Sir George estaba muy lejos de haber dado este paso llevado por su corazón ni por un sentimiento tierno y triste.
Eran los móviles que le dirigían en esta ocasión, primeramente tener noticias exactas sobre el hombre que Clemencia había preferido, los que nadie podía darle como don Galo, que era el más imparcial y justo juez en la materia, porque nunca mentía ni en contra de sus contrarios, ni en favor de sus amigos: el segundo objeto que tenía, era probar a quien pudiese tener sospechas de su amor a Clemencia, que muy lejos de sentir despecho, era él el primero en celebrar el enlace de su amiga con un obsequio; y por último lo que hacía era por una especie de presunción vanidosa, deseando borrar la impresión de su grosera carta, y dejar en la memoria de una mujer del valer de Clemencia el recuerdo suyo bello, poético, e interesante, como lo es la tristeza de un amor desgraciado y el arrepentimiento de un noble pecho.
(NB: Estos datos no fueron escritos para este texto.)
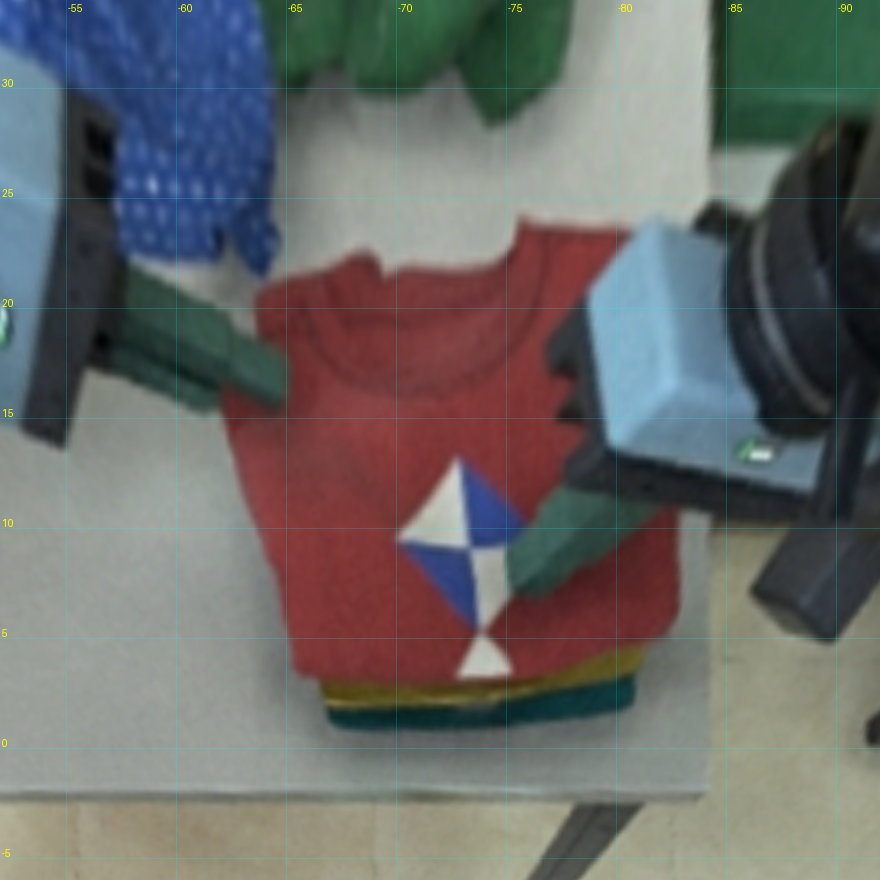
Sir George salió aquella noche para Cádiz.
A la mañana siguiente, después de volver de la iglesia, se casaron Clemencia y Pablo en casa de su tía, y partieron para Villa-María.
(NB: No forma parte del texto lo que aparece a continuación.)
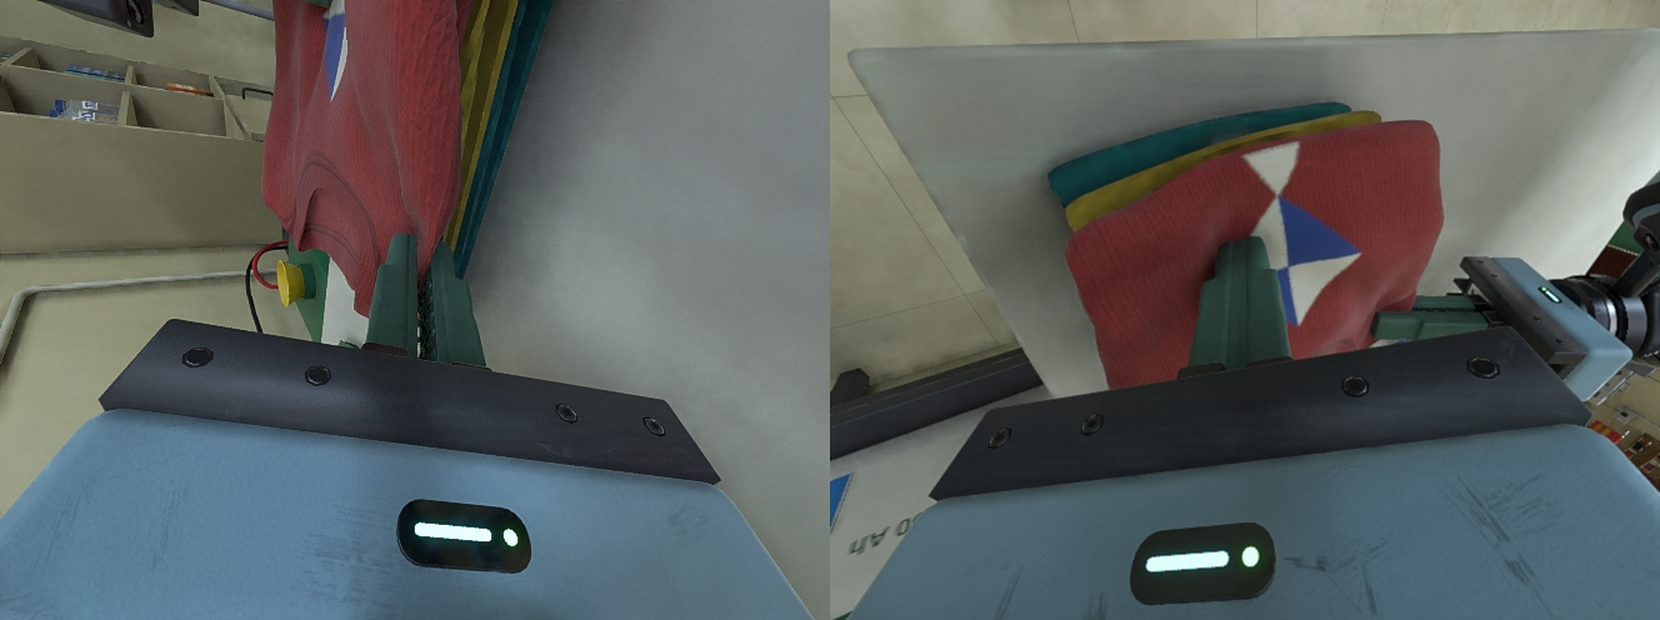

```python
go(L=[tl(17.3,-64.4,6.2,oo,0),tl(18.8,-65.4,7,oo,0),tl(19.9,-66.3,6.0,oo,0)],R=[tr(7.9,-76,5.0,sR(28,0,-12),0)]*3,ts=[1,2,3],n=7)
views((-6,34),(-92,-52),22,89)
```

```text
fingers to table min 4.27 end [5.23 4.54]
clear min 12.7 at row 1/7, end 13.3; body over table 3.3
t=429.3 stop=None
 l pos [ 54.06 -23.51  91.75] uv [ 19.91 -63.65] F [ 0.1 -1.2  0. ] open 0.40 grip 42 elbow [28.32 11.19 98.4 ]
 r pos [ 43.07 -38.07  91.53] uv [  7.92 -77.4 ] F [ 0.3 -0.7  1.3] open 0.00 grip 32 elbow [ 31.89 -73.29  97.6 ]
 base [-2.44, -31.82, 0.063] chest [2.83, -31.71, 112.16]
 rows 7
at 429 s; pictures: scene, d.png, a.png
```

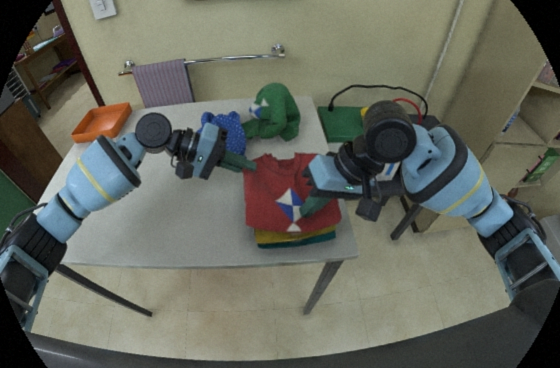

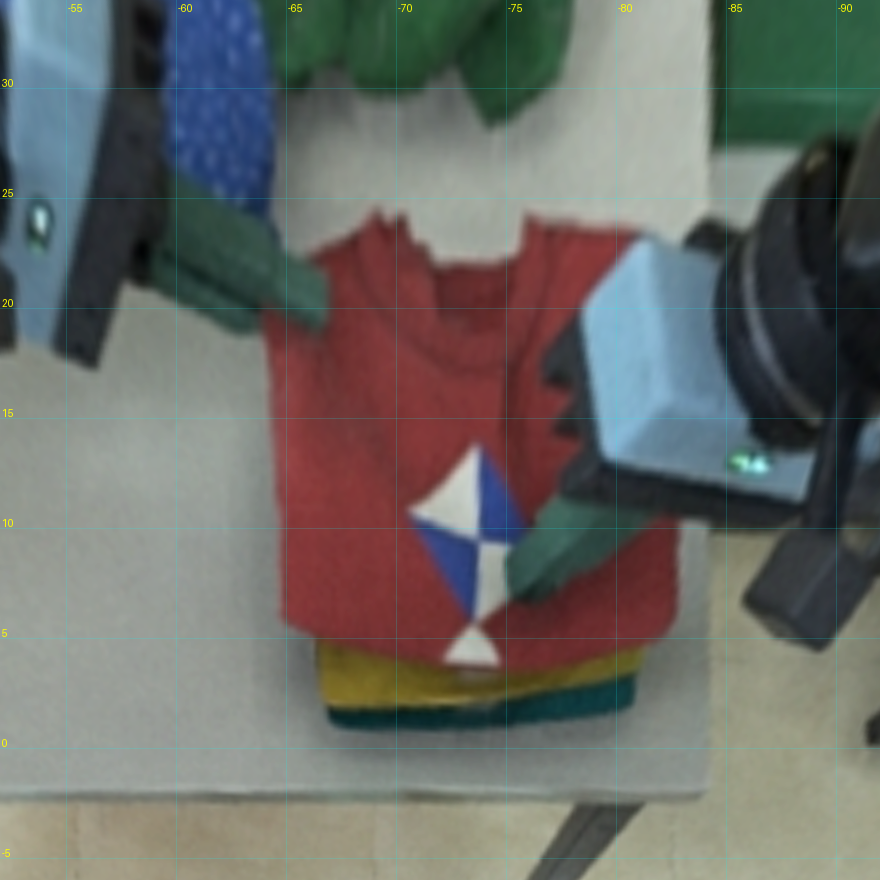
Al llegar hallaron reunidos, no sólo a los muchos criados de la casa, pero casi a todo el pueblo, que los recibió con las más marcadas y sinceras muestras de adhesión y cariño. Juana lloraba de alegría. Sus nietas se abalanzaron a Clemencia besando su vestido. Miguel y Gil y los demás criados, enternecidos, bendecían a los novios y repetían:
-¡Tal para cual! ¡Si no podía dejar de suceder!
Hasta la tía Latrana se hizo lugar para dar la bienvenida a Clemencia y pedirle los dulces de la boda.
Clemencia entró enajenada en los cuartos que había habitado, y que halló en el mismo estado en que los dejó. Sus flores esparcían sus más suaves fragancias, los pájaros lanzaban sus más alegres cantos como para darle la bienvenida. De todo esto había cuidado Pablo con el esmero con que conserva y da culto el amor a los recuerdos.
Clemencia se sentía tan apaciblemente feliz como el navegante que después de correr una tormenta y estar pronto a naufragar, vuelve a pisar la tierra y a sentarse en su hogar. Todo lo miraba y acariciaba con la vista; todo lo examinaba y lo tocaba con cariño. Abrió su escribanía, y registrando uno de los cajones, exclamó:
-¡Ay Pablo! mira lo que he hallado aquí: la cedulita que me dio aquella gitanilla que me dijo la buenaventura. Ahora recuerdo que me encargó que la abriese el día que me casase, y me cercioraría de si había o no acertado en su predicción: despégala, Pablo, con tu corta-plumas, que deseo verla.
-Si te complazco, lo haré, Clemencia: es una niñada, pero su pureza conserva la infancia a tu corazón.
Clemencia se acercó a su marido para leer el papel. Pablo despegó la cedulita y leyó:
-Bien sabe la rosa...
-¡En qué, mano posa! -exclamó Clemencia acabando la frase que recordó, y apoyando su rosada cara en el noble pecho de su marido.